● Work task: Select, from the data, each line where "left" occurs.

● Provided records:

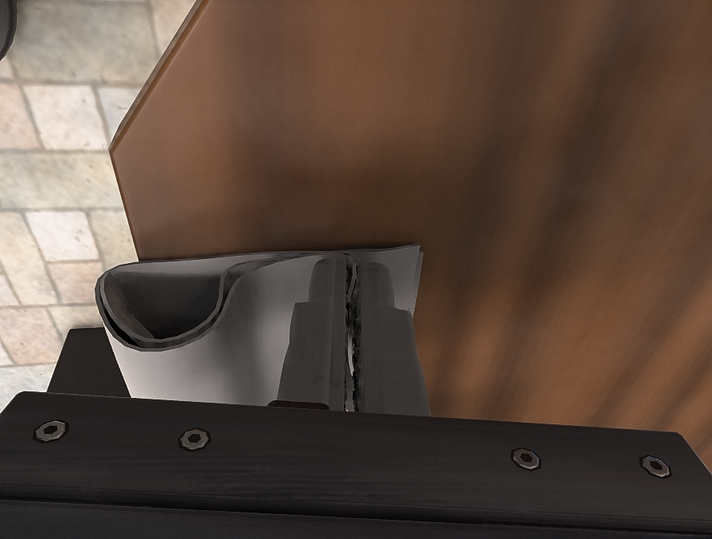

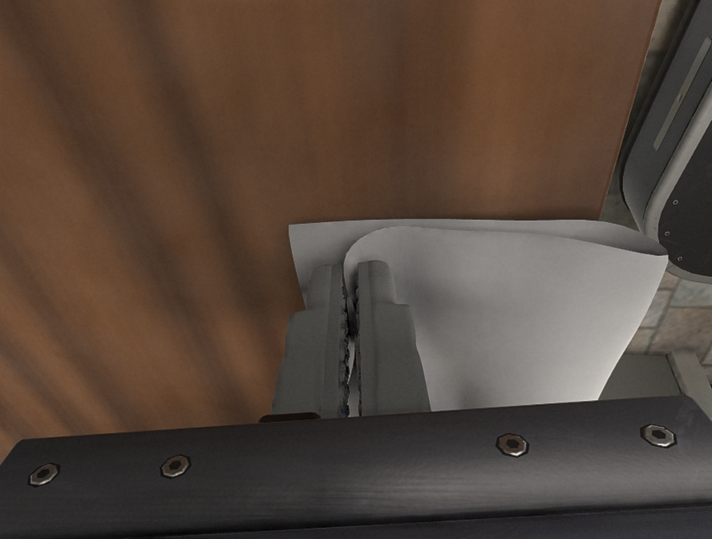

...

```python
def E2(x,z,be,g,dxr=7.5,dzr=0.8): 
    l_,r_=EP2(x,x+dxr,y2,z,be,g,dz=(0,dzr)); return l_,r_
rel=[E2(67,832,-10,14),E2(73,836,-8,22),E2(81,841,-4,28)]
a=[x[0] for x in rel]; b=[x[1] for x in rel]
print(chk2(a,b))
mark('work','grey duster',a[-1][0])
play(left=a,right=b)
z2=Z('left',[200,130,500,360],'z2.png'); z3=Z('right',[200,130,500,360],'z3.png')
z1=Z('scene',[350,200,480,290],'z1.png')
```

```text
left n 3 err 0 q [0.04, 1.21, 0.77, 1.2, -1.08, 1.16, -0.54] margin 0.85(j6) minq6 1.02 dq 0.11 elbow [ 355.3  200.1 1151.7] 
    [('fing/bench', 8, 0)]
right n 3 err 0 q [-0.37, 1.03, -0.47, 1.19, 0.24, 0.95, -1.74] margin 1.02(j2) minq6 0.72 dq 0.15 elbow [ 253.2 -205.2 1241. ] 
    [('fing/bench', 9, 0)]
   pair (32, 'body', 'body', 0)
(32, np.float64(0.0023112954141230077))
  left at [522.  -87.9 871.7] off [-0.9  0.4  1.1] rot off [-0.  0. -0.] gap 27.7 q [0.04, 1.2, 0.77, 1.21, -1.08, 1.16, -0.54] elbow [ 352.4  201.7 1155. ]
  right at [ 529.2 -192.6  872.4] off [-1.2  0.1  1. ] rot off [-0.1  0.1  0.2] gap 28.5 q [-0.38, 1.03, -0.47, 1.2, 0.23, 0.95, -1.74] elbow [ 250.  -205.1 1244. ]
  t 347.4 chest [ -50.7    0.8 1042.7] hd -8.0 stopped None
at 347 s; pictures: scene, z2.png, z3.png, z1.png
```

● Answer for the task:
play(left=a,right=b)
z2=Z('left',[200,130,500,360],'z2.png'); z3=Z('right',[200,130,500,360],'z3.png')
left n 3 err 0 q [0.04, 1.21, 0.77, 1.2, -1.08, 1.16, -0.54] margin 0.85(j6) minq6 1.02 dq 0.11 elbow [ 355.3  200.1 1151.7] 
  left at [522.  -87.9 871.7] off [-0.9  0.4  1.1] rot off [-0.  0. -0.] gap 27.7 q [0.04, 1.2, 0.77, 1.21, -1.08, 1.16, -0.54] elbow [ 352.4  201.7 1155. ]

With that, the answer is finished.